Intense, complicated short stories about intense, complicated people.

There are no criminals here—only ordinary people who have to live with their own mistakes, which range from schadenfreude to infidelity to burglary to accidental patricide. Each story in Trueblood's (Search Party, 2013, etc.) collection feels like a condensed version of a novel, dense with incident and crowded with fully realized characters. They unfold quickly, with frequent flashbacks and sidelong observations so insightful they are almost distracting.
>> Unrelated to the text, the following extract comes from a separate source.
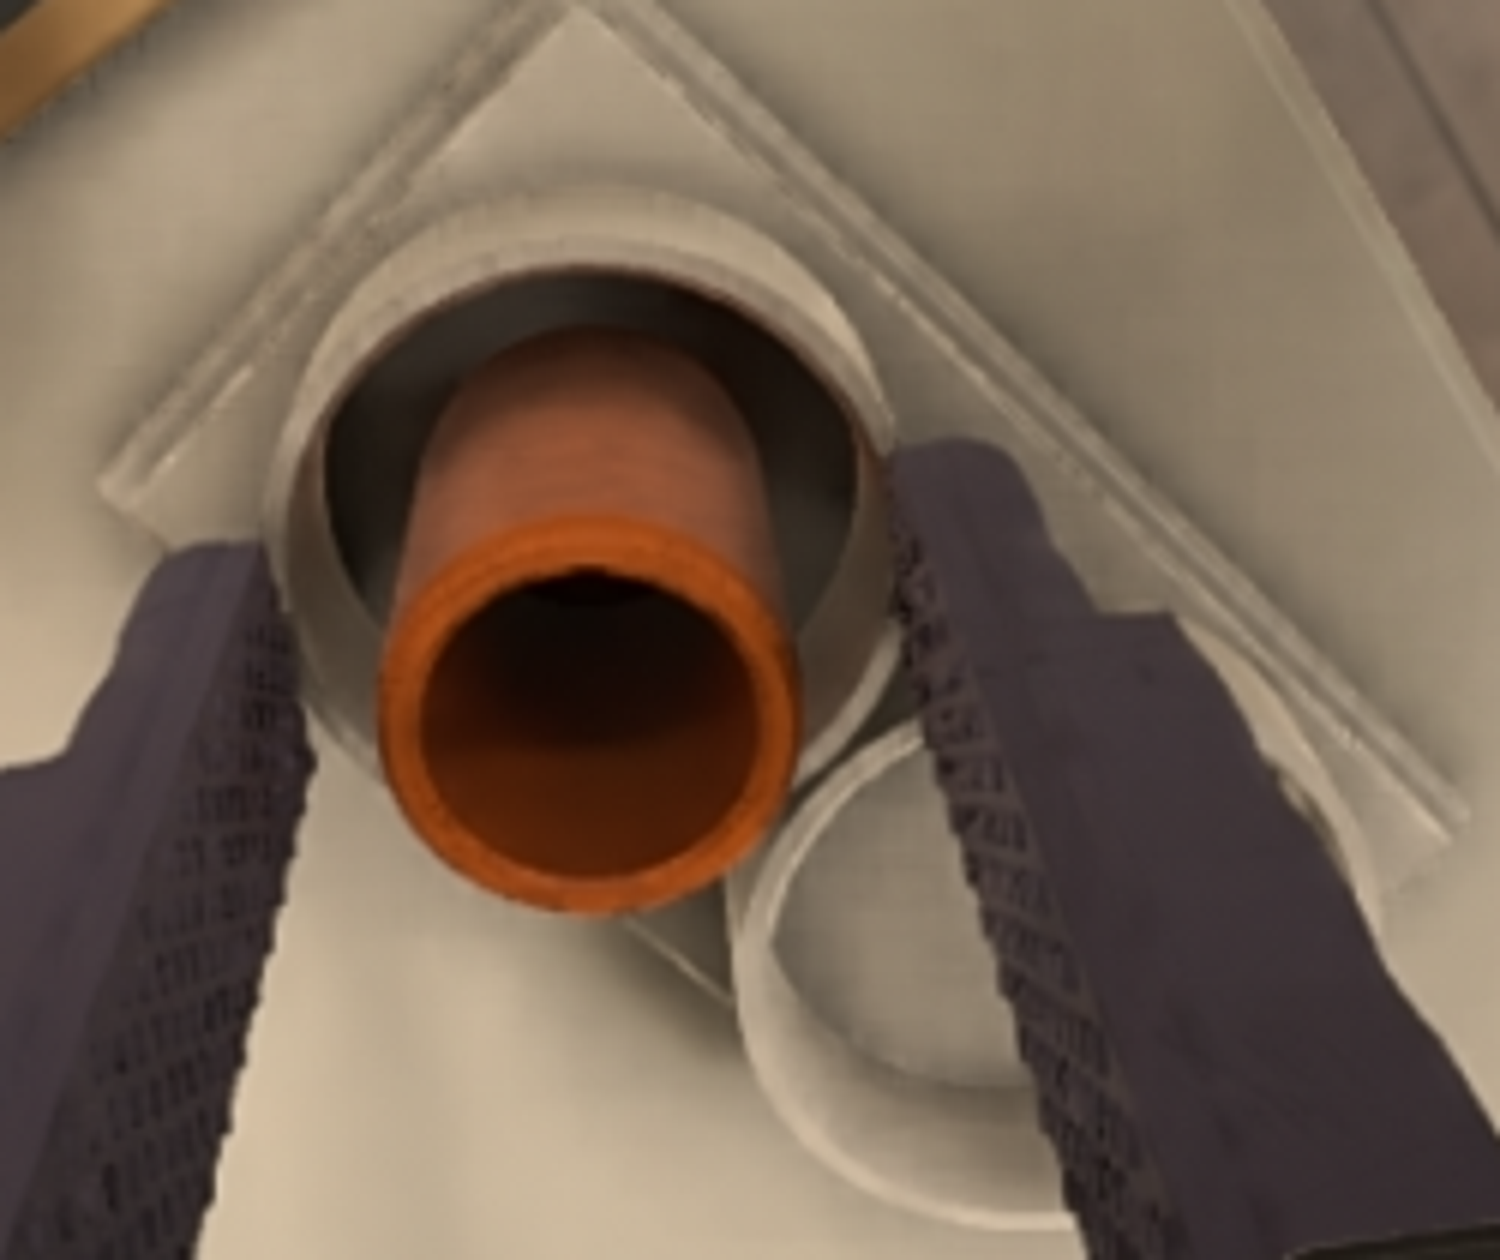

You have to read them carefully, or read them twice, to get the full effect. In "Skylab," a young nurse with a fine husband has an abortion so she can run off with a much older doctor, a respected man with a family of his own. They move to Malaysia to do medical relief and wind up living among tedious expats, people with native servants and a Quran study group. As the story opens, the usual plagues of heat and insects are compounded by the news that the Skylab satellite is about to fall on Asia. All this in 26 pages—and even the dogs are beautifully characterized: "She was starting to miss dogs, the easygoing, confident dogs of home. In contrast to the thin and craven animals here, they seemed, those golden retrievers with waving tails, to have been the kindly guard of everything untroubled and ordinary"; "Dogs here were like endless rings of a telephone you could not answer. The first day one had trotted past her, a female, nude and measled…wearing that beady female look of having something to do." In another favorite, "Sleepover," a grandmother and a Cambodian housekeeper are left to mind a 14th birthday party in an ultramodern lakeside palazzo in Oregon. They have help from one guest's bodyguard, who gets involved when the girls bring out the boys, booze, and pills in the wee hours. This grandmother, who channels Katharine Hepburn when the police arrive, is a terrific character—the widow of a semifamous folksinger, she's no longer close to her daughter and has recently been ditched by her beau for a younger friend. Like so many of Trueblood's characters, she rolls with the punches, which turns out to be a true form of grace.

A seasoned, deeply knowing writer with riches to share.